CCNP ROUTE - EIGRP part 2

Configuring and Verifying EIGRP in an Enterprise WAN

EIGRP over Frame Relay
By default, a Frame Relay network is an NBMA network. In an NBMA environment all routers are on the same subnet, but broadcast (and multicast) packets cannot be sent just once as they are in a broadcast environment such as Ethernet.

To emulate the LAN broadcast capability that is required by IP routing protocols (EIGRP hello or update packets to all neighbors reachable over an IP subnet), the Cisco IOS implements pseudo-broadcasting, in which the router creates a copy of the broadcast or multicast packet for each neighbor reachable through the WAN media, and sends it over the appropriate PVC for that neighbor.
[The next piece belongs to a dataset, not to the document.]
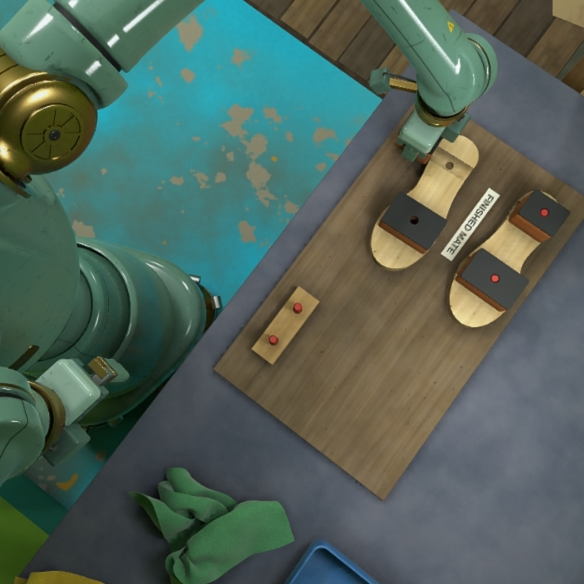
Pseudo-broadcasting can be controlled with the broadcast option on static maps in a Frame Relay configuration. However, pseudo-broadcasting cannot be controlled for neighbors reachable through dynamic maps created via Frame Relay Inverse Address Resolution Protocol (ARP).
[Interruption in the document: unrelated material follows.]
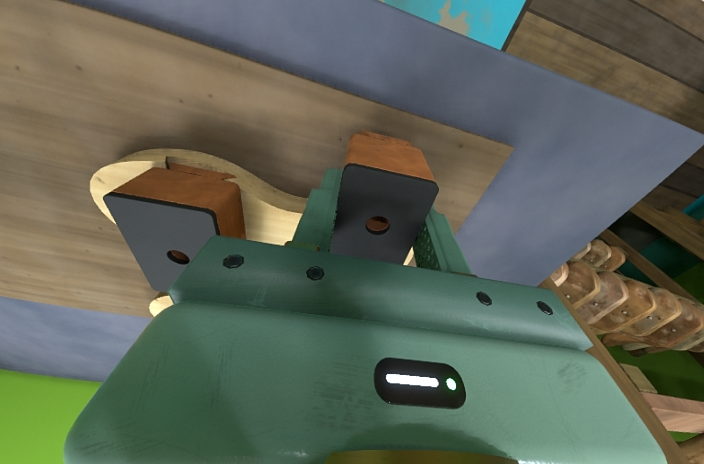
Dynamic maps always allow pseudo-broadcasting.

EIGRP on a Physical Frame Relay Interface
EIGRP on a Physical Frame Relay Interface with Dynamic Mapping
To deploy EIGRP over a physical interface using Inverse ARP dynamic mapping is easy because it is the default.
Split horizon is disabled by default on Frame Relay physical interfaces.
Inverse ARP is on by default and will automatically map the IP addresses of the devices at the other ends of the PVCs to the local DLCI number. 
EIGRP on a Physical Frame Relay Interface
Inverse ARP does not provide dynamic mapping for the communication between Routers R2 and R3 because they are not connected with a PVC. You must configure this mapping manually.
Router R1 forms the adjacency with Router R2 and R3 over the Serial 0/0 physical interface.
No EIGRP relationship exists between Routers R2 and R3.
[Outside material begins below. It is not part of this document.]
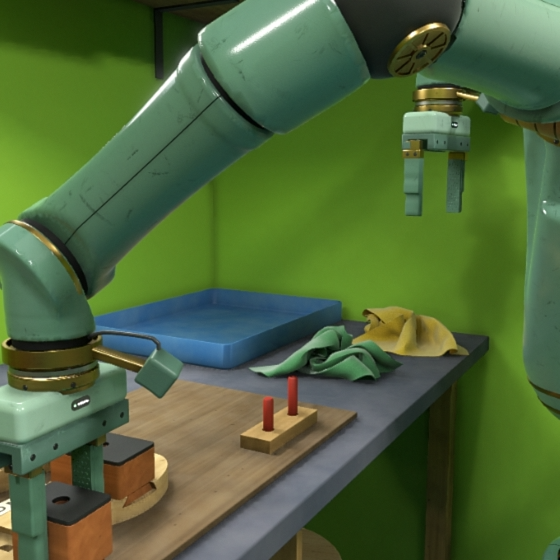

EIGRP on a Frame Relay Physical Interface with Static Mapping
Using static mapping, thus disabling the Inverse ARP, no changes are needed to the basic EIGRP configuration.
R1#interface Serial0/0
encapsulation frame-relay
ip address 192.168.1.101 255.255.255.0
frame-relay map ip 192.168.1.101 101
! Frame Relay map to its own IP address so that the Serial 0/0 local IP address can be pinged from Router R1 itself
frame-relay map ip 192.168.1.102 102 broadcast
frame-relay map ip 192.168.1.103 103 broadcast
!
R3# interface Serial0/0
encapsulation frame-relay
ip address 192.168.1.103 255.255.255.0
frame-relay map ip 192.168.1.101 130 broadcast
!
router eigrp 110
network 192.168.1.0
* broadcast (Optional) - Allows broadcasts and multicasts over the VC, permitting the use of dynamic routing protocols over the VC.
Routers R2 and R3 can also form an EIGRP adjacency to each other if the IP-to-DLCI mapping for that connectivity is provided.

EIGRP over Frame Relay Multipoint Subinterfaces
You can create one or several multipoint subinterfaces over a single Frame Relay physical interface. These multipoint subinterfaces are logical interfaces emulating a multiaccess network.
They act like an NBMA physical interface, and therefore use a single subnet, preserving the IP address space.
Frame Relay multipoint is applicable to partial-mesh and full-mesh topologies.
Partial mesh Frame Relay networks must deal with split-horizon issues, which prevent routing updates from being retransmitted on the same interface on which they were received.
Split horizon is enabled by default on Frame Relay multipoint subinterfaces.

EIGRP timers on these interfaces are 60 seconds for the hello timer and 180 seconds for the hold timer.
On Frame Relay multipoint subinterfaces, all of the PVCs attached to the subinterface must be lost for the subinterface to be declared down.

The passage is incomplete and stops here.